Mental Healthcare of Cullman built Reid House, a 16-bed residential facility on Mitchell Road, and opened it this past year to house patients that would otherwise be treated at state hospitals. In June, the North Alabama Regional Hospital in Decatur will close its doors, leaving Bryce, Taylor Hardin Secure Medical Facility where the criminally insane are housed and the Mary Starke Harper Geriatric Psychiatry Center as the remaining state-run hospitals, all located in Tuscaloosa.

Van Dyke contends the privatization of mental health care has saved the state millions of dollars annually. His agency routinely keeps those with mental illness out of state facilities by purchasing beds in private hospitals with state funds.

He described a recent case where a local woman was charged with disorderly conduct and taken to the county jail.

"She told them she was hearing voices," he said. "We were able to get her out of jail and the psychiatric care she needed eventhough she was uninsured. If the cuts go through, people in situations like that are going to be affected first. She would still be sitting in jail, waiting to go to Bryce."

Leaving the mentally ill in jail presents additional costs and burdens to the county, he said. Not funding mental health could likely see the return of federal oversight.

"There's going to be lawsuits," he said. "The Wyatt case went back to the 1970s and didn't get settled until 2002. We could be going right back there."

The federal court case involved patient Ricky Wyatt whose attorneys argued his treatment at Bryce suffered due to layoffs at the hospital. At that time, state mental hospitals were often under-staffed and left in deplorable conditions.

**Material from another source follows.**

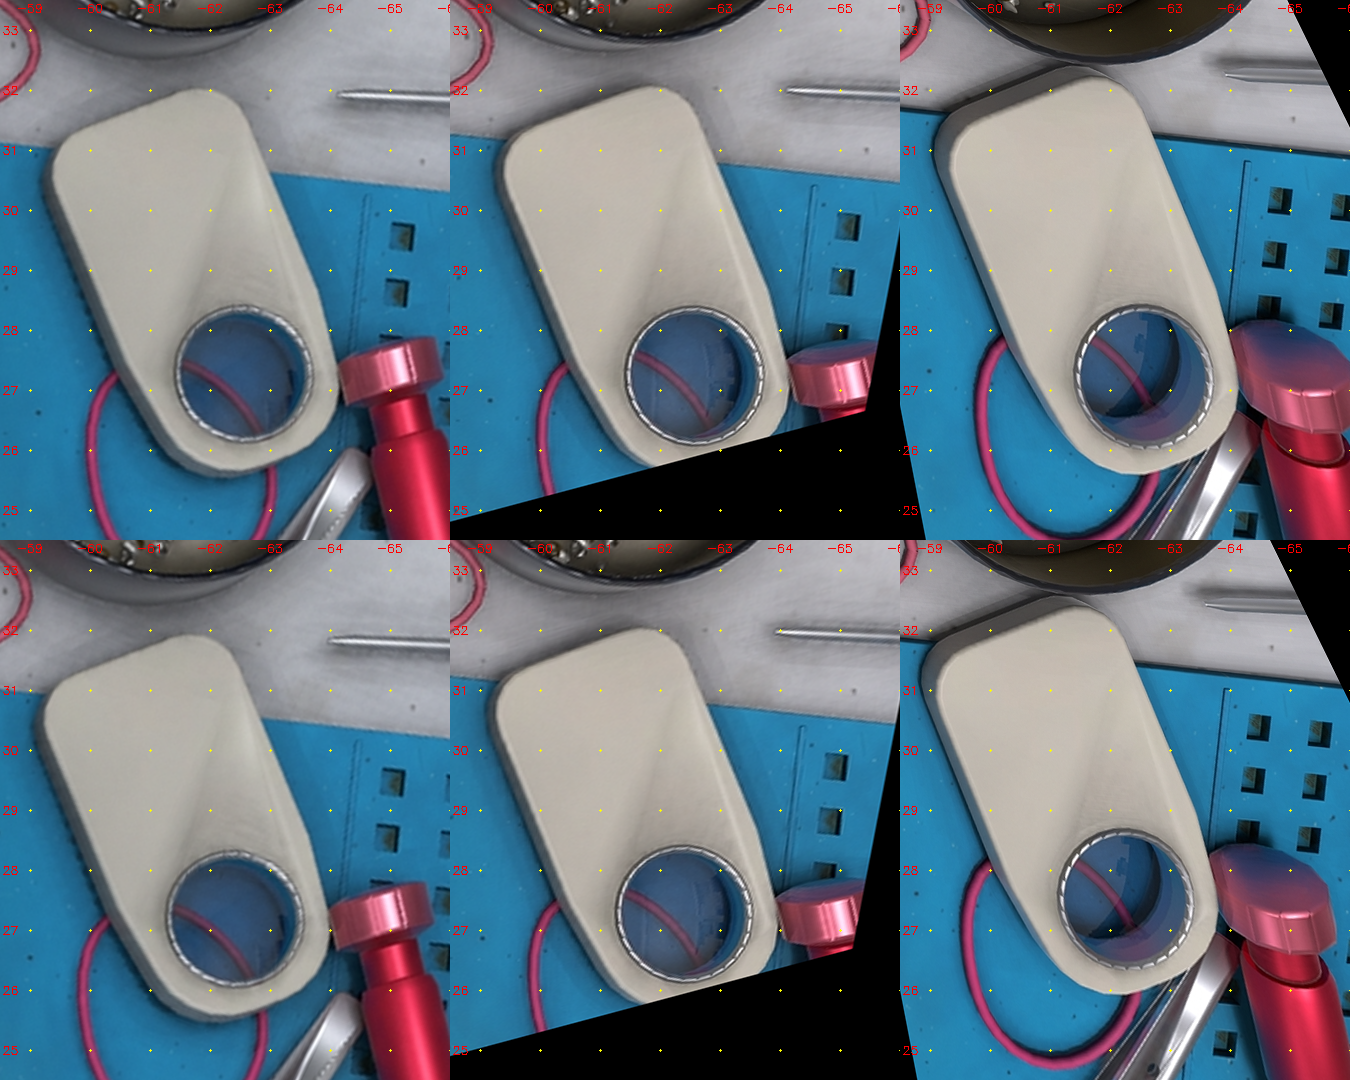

The outcome of Wyatt v. Stickney caused a drastic deinstitutionalization of committed patients, with the population of Alabama's hospitals dropping by nearly two-thirds between 1970 and 1975. However, as Alabama spent millions to upgrade its obsolete facilities to comply with the federal court's ruling, the hospitals were releasing patients en masse.

Van Dyke attended Gov. Robert Bentley's visit to Cullman Monday and said he liked the tax plan he pitched.

"It is time to fix it. I think the only way you're going to fix the general fund is by putting some of the growth taxes toward it so both the education budget and the general fund get those funds," he said. "If we don't change anything, we're going to be in the same place next year. The consequences of these proposed cuts are going to wind up being more costly in the end."